It’s tough to get a handle on where the U.S. economy is heading. News headlines present conflicting data points that often obscure as much as they clarify. And in a presidential election year, clarity about the future can be even harder to come by.
In hopes of offering a clearer picture on the economic outlook, SIFMA’s Economic Advisory Roundtable, a 22-member panel comprised of leading financial institution economic experts, published its Mid-Year 2016 U.S. Economic Outlook on June 14.
Panel members were surveyed for their views on a variety of topics, such as economic growth, monetary policy, interest rates, and oil prices. Among their top-line findings:
Economic growth: With weaker-than-expected GDP growth in the first half of the year, economists say they expect overall U.S. growth to come in at 1.8% in 2016, and to climb to 2.3% next year.
Jobs: An improving employment picture could be a bright spot- survey respondents expect the annual average jobless rate to fall from last year’s 5.3% level to 4.9% in 2016 and further to 4.6% in 2017, with 2.3 million workers added to payrolls this year and 2 million in the next.
Interest rates: Roundtable members don’t expect an interest rate hike in the immediate future. Over 90% of respondents predicted the Federal Open Market Committee would not raise its target interest rate range during its recently held June meeting. They anticipate the next rate hike in either the third or fourth quarter of this year.
And of course, the question on many readers’ minds: with a contentious political season shaping up as the two major party leaders move toward securing their respective presidential nominations, how will the November election affect the economy?
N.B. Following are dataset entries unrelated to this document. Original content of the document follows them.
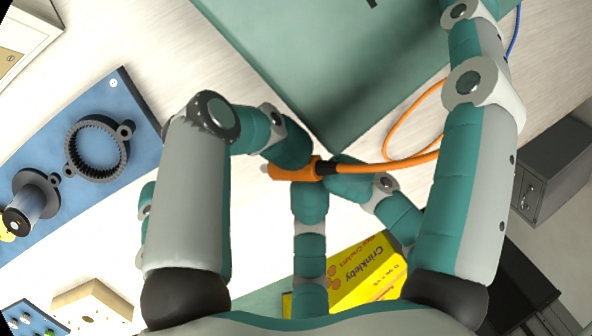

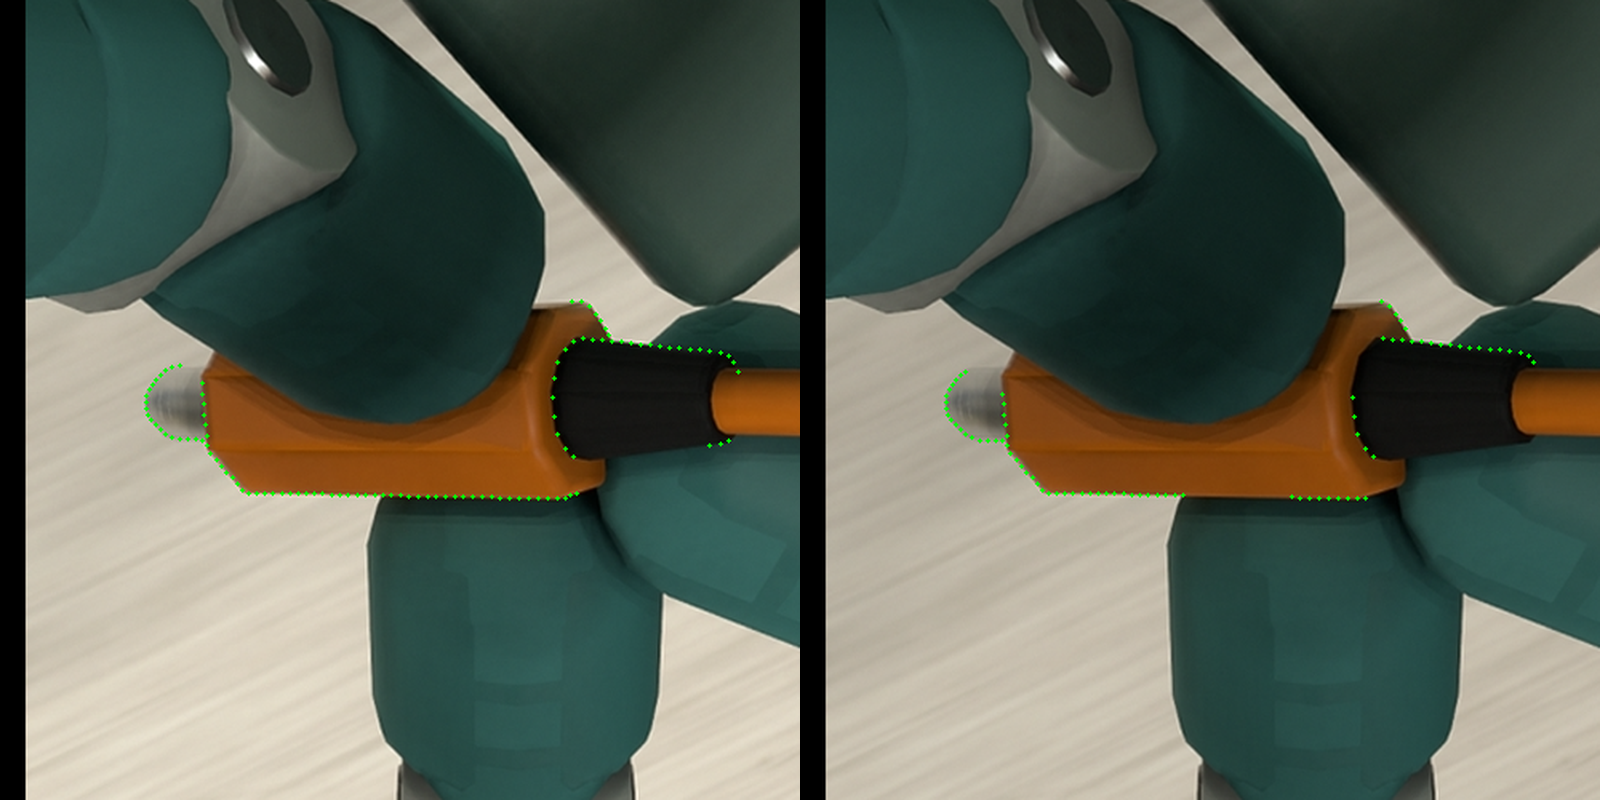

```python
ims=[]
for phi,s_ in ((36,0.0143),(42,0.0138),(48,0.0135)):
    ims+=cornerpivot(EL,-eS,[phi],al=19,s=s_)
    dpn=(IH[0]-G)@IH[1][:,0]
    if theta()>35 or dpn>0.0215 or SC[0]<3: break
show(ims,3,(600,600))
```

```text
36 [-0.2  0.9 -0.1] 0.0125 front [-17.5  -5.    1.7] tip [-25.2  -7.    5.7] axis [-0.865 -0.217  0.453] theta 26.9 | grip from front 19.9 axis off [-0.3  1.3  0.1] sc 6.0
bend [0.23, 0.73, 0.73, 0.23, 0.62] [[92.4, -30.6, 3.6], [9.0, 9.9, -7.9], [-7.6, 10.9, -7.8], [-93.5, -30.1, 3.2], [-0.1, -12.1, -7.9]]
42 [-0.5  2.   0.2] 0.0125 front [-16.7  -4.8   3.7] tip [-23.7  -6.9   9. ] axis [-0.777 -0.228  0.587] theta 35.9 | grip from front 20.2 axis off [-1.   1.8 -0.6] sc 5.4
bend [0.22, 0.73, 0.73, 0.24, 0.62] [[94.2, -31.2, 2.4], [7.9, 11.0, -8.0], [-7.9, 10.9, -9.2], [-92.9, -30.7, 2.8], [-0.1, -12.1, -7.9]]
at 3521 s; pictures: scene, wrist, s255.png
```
Opinions from the roundtable survey were mixed, with a narrow majority of respondents seeing uncertainty surrounding the election outcome as having an impact on growth:
A slim majority (57 %) agreed that the upcoming presidential election would impact GDP growth, largely through the suppression of both consumer and business spending due to uncertainty. One respondent noted the “election uncertainty add[s] to the list of worries making business cautious.” Other respondents, however, were unsure: one respondent noted “[w]e have seen an impact on business and consumer surveys thus far but no measurable impact as yet on the real economy.”
*Kyle Brandon is Managing Director, Director of Research at the Securities Industry and Financial Markets Association.